Sevdiğiniz insanlardan intikam almak istemeyin, onların kötülüğünü istemeyin. Unutmayın, bir zamanlar çok sevmiştiniz. Pişman olmak için mi zaman harcadınız? İnsan pişman olmak için sevmez, insan pişman olmak için zaman harcamaz. Güzel günleriniz olmuştur, belki de olmamıştır. Ama unutmayın, dönüp size bir saniye bakması bile sizi heyecanlandırmıştı. Güzel hissettiğiniz anları unutmayın, pişman olmayın hiçbir şey için çünkü hayatta pişman olmak için zamanınız yok. Sonuç olarak bende bu kapattığım acı dolu defter için pişman değilim. Kitaplığımın en güzel bölümünde duruyor. Yıllar geçecek, kapattığımız defterler eskiyecek, biz yaşlanacağız, belki eskiden çok değer verdiğimiz ve asla unutmayacağım bunu dediğimiz şeyleri unutmuş olacağız, hayatımızda değişmiş birçok şey olacak. Daha sonra bir yerde, bir şekilde, eskilerden biriyle karşılaşacağız. Bu da inandığım şeylerden birisi.

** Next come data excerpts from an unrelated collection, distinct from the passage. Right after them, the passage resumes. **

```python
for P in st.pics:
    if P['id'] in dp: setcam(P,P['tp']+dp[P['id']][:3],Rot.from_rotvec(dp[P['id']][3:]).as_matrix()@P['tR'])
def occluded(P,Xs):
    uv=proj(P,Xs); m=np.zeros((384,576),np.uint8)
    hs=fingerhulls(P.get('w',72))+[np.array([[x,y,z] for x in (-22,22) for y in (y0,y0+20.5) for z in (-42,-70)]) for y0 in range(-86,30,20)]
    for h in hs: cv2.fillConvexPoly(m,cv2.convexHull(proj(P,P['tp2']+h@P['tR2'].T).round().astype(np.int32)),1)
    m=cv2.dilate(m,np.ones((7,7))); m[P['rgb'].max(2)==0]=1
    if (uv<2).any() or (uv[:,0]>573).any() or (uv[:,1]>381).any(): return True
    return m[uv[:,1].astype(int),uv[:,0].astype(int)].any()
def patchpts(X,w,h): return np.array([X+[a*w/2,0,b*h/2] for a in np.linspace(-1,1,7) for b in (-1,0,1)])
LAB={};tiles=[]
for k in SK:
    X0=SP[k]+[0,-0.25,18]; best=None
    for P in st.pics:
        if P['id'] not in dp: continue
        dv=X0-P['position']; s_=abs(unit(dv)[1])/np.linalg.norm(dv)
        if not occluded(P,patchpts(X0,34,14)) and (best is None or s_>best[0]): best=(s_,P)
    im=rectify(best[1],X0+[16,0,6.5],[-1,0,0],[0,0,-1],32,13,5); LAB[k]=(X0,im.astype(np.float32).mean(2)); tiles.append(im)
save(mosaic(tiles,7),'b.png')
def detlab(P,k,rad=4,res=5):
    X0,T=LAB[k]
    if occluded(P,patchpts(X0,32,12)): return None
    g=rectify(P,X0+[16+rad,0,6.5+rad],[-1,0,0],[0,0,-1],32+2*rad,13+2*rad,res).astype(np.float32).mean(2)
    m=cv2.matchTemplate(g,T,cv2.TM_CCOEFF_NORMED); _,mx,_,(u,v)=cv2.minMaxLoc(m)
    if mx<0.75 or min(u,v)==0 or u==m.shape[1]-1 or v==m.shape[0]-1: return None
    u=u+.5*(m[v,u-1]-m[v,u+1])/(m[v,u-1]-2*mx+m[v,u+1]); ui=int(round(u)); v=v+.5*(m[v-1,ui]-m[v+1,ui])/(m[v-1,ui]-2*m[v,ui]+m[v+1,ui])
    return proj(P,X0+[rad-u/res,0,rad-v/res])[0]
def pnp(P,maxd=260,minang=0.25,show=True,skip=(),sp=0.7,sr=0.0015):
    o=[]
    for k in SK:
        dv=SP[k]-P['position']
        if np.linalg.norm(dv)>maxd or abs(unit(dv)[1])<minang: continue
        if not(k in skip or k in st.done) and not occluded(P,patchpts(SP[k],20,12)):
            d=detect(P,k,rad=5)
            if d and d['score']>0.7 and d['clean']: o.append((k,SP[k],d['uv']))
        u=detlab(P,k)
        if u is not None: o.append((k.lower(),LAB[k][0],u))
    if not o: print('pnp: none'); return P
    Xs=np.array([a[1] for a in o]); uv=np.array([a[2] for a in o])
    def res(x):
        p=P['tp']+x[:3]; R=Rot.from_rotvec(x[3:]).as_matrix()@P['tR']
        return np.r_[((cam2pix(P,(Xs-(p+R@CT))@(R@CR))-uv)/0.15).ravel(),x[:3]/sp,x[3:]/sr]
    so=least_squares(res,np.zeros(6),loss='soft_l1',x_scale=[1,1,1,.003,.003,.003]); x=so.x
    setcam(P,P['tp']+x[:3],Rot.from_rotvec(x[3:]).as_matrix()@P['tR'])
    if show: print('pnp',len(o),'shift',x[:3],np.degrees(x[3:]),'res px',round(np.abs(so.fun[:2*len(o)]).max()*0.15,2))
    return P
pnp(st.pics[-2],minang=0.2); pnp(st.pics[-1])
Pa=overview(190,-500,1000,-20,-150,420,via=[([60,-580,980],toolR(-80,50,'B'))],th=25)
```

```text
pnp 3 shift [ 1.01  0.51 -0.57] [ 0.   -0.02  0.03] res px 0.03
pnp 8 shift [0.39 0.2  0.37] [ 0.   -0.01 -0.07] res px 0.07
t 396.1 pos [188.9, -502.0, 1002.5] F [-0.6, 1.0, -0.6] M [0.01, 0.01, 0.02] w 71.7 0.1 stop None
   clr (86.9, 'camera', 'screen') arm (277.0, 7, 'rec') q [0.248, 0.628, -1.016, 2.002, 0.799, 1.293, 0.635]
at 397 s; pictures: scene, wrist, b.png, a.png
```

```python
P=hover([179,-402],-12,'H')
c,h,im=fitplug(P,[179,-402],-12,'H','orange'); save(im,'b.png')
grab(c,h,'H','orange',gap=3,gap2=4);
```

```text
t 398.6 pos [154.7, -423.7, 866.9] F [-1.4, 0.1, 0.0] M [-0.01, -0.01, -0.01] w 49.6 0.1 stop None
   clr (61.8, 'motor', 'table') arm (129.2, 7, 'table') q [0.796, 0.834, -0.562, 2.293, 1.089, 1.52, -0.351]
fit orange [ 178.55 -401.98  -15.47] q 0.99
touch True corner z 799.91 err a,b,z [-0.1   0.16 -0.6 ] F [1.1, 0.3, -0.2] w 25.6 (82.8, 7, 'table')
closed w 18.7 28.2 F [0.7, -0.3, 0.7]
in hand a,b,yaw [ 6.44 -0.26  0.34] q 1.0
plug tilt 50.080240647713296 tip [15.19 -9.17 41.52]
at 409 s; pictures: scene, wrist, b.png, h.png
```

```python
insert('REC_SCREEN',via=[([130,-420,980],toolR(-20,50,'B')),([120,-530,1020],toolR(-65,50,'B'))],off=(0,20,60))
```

Size bir konuda kesinlikle garanti verebilirim. Eğer ki içinizde, kalbinizde kıyıda köşede ufak tefek bile hisler kalmışsa, o hislerin sahibi olan insanla asla karşılaşmayacağınızı düşünsenizde, imkansız olarak görseniz dahi o insanla bir şekilde karşılaşıyorsunuz, bir şekilde o hislerinizin yanıtını alıyorsunuz. İnanın bana, oluyor. Bir tanrıya inanıyorsanız bunun size tanrının bir hediyesi olduğunu düşünebilirsiniz. Belki de evrenin geri dönüşüdür belki de bir enerjidir. Küçük dünyalarımızı yönetirken, farkında olmadan içimizden geçen, çok istediğimiz şeyin kabul görüşüdür belki de. Ne diye adlandırmak isterseniz, size bırakıyorum. Bir şeylere inanın, hislerinize inanmaktan vazgeçmeyin. Okuduğunuz için teşekkür edip burada sonlandırıyorum, sizleri seviyorum.